Doctors need to communicate better with patients, Dr. Schroeder said.
``When I was in medical school, you didn't even tell a patient they had cancer,'' Dr. Schroeder said.
Doctors also must do a better job of comforting the dying, he said.
``One (way) is to help educate doctors as to how to treat pain; doctors tend to undertreat pain, especially at the end,'' Dr. Schroeder said. Doctors fear running afoul of federal agencies if they prescribe too much pain medicine, and they fear the scorn of colleagues if they are found to be freely dispensing narcotics, Dr. Schroeder said.
Federal agencies need to change the way they scrutinize doctors' practices and take into account that some may be treating dying patients, Dr. Schroeder said.

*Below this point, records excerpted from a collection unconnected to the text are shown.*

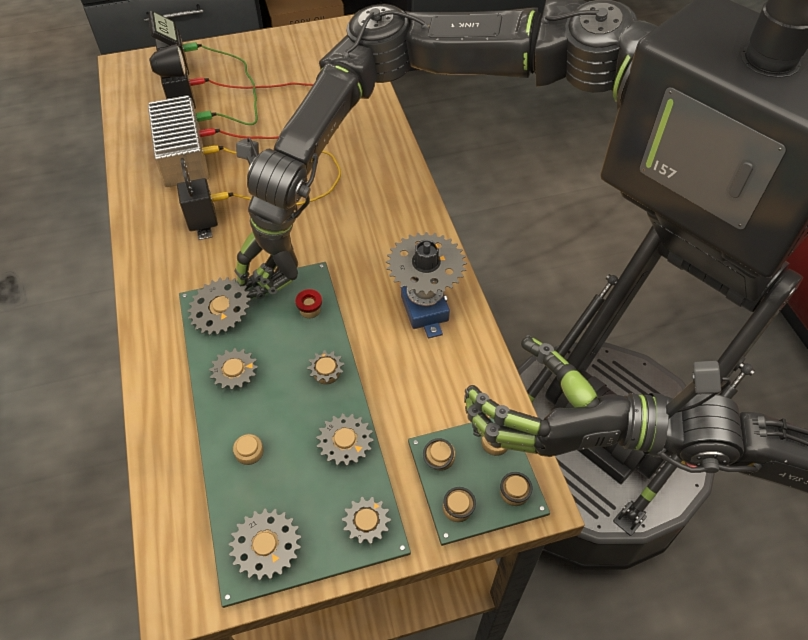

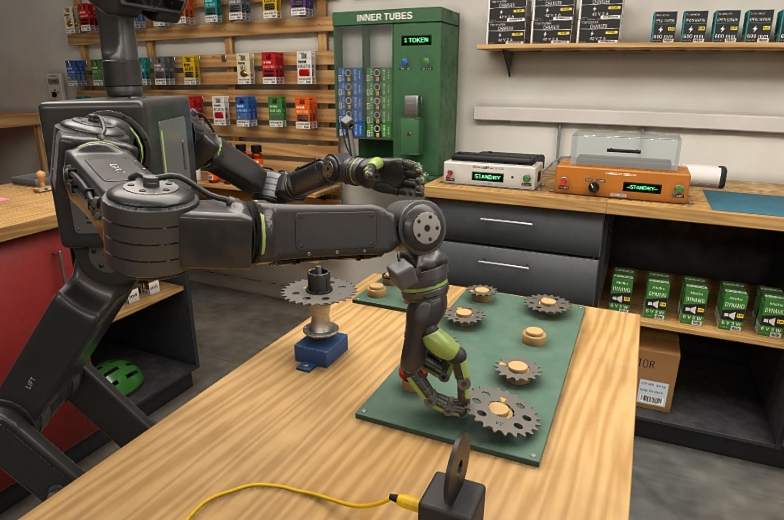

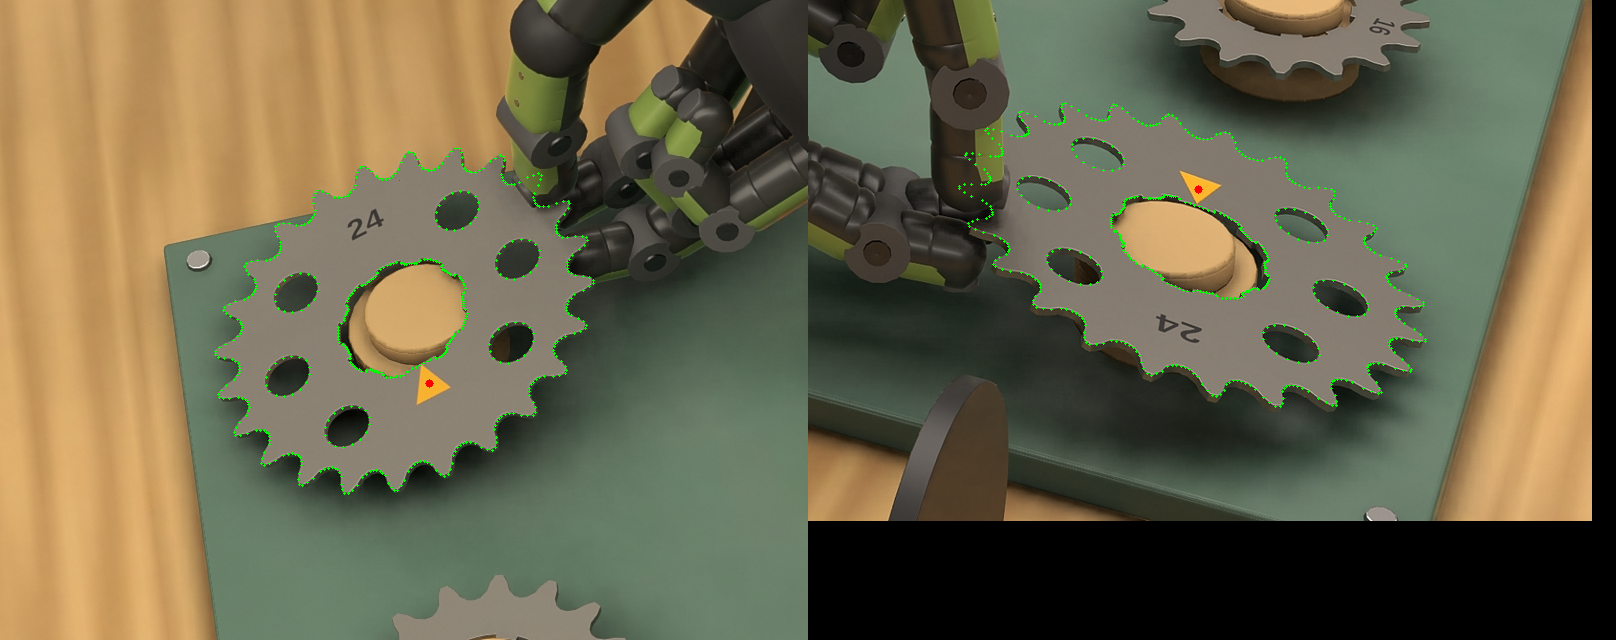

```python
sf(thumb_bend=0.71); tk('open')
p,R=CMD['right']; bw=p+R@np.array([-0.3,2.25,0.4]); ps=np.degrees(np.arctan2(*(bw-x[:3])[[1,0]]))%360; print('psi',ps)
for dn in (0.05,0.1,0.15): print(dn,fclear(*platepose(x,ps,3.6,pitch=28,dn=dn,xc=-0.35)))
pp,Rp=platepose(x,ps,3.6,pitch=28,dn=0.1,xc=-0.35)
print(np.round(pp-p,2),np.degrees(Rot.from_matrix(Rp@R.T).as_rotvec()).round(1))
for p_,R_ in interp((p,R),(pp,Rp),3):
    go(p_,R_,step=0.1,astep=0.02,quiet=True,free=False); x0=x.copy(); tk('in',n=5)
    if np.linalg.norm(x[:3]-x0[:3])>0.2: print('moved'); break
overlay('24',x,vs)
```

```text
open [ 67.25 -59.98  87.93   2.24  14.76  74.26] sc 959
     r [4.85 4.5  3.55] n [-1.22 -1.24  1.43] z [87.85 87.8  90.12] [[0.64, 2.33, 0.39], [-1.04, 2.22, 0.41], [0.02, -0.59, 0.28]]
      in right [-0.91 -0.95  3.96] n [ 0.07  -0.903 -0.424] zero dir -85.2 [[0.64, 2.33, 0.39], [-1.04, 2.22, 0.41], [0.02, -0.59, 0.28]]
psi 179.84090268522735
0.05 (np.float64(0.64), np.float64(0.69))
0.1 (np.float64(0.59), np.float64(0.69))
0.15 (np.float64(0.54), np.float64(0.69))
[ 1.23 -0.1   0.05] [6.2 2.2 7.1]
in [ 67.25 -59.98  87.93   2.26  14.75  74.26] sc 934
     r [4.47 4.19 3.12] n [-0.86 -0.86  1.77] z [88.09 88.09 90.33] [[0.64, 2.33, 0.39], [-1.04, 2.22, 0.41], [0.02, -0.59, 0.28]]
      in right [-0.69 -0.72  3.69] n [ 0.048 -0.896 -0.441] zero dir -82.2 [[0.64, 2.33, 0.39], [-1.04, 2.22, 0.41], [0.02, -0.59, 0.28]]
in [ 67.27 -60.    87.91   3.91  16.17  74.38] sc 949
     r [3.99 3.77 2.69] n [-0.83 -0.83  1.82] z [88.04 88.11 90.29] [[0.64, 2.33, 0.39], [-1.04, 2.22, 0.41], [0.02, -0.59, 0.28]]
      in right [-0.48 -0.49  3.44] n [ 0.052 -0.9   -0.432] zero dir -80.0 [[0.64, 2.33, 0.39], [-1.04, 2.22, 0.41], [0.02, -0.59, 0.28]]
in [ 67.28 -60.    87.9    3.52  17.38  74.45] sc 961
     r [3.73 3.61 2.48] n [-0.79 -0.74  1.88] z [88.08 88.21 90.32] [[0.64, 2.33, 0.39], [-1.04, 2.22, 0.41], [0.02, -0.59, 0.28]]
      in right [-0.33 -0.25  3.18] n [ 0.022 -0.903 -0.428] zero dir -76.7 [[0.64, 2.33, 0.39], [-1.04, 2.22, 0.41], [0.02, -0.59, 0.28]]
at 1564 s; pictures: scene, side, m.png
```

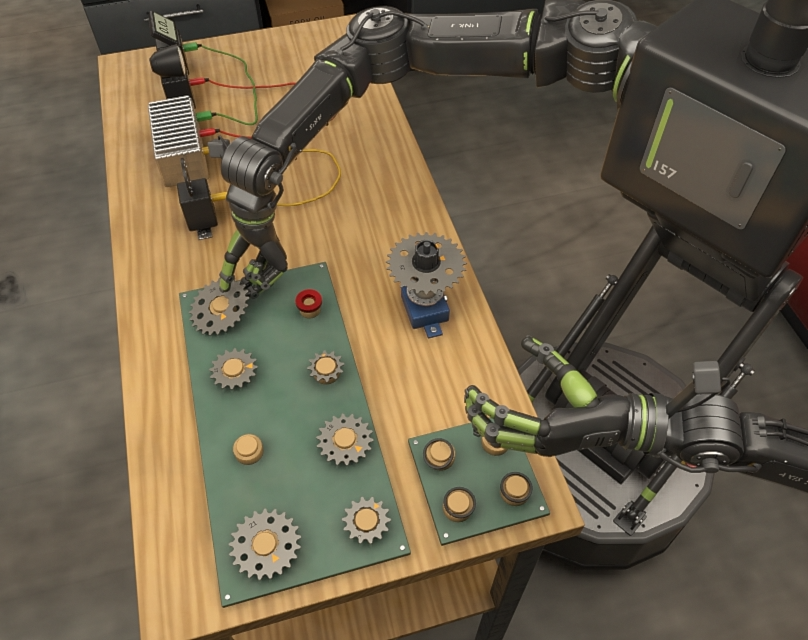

Patients, too, need to be better educated about options such as hospice care, Dr. Schroeder said. Low-income patients, particularly, are not referred to hospice in part because they might not know about it, said Dr. Bernice Harper of the Health Care Financing Administration, who heads the National Hospice Organization's task force on outreach.
In fact, right-to-die advocates support the hospice option, Mr. Humphry said.
``I would encourage people to find friendship and support and to live as long as possible,'' Mr. Humphry said. ``But at the end of the day, it's their decision.''
The AMA and mainstream doctors hope that having better ``comfort care'' available will persuade patients not to opt for suicide, Dr. Schroeder said.
``I don't think it will ever be eliminated,'' Dr. Schroeder said, ``but I think you can reduce it. I can't believe we'd ever see suicide as the answer.''
``It's a matter of my personal choice,'' Mr. Humphry answers.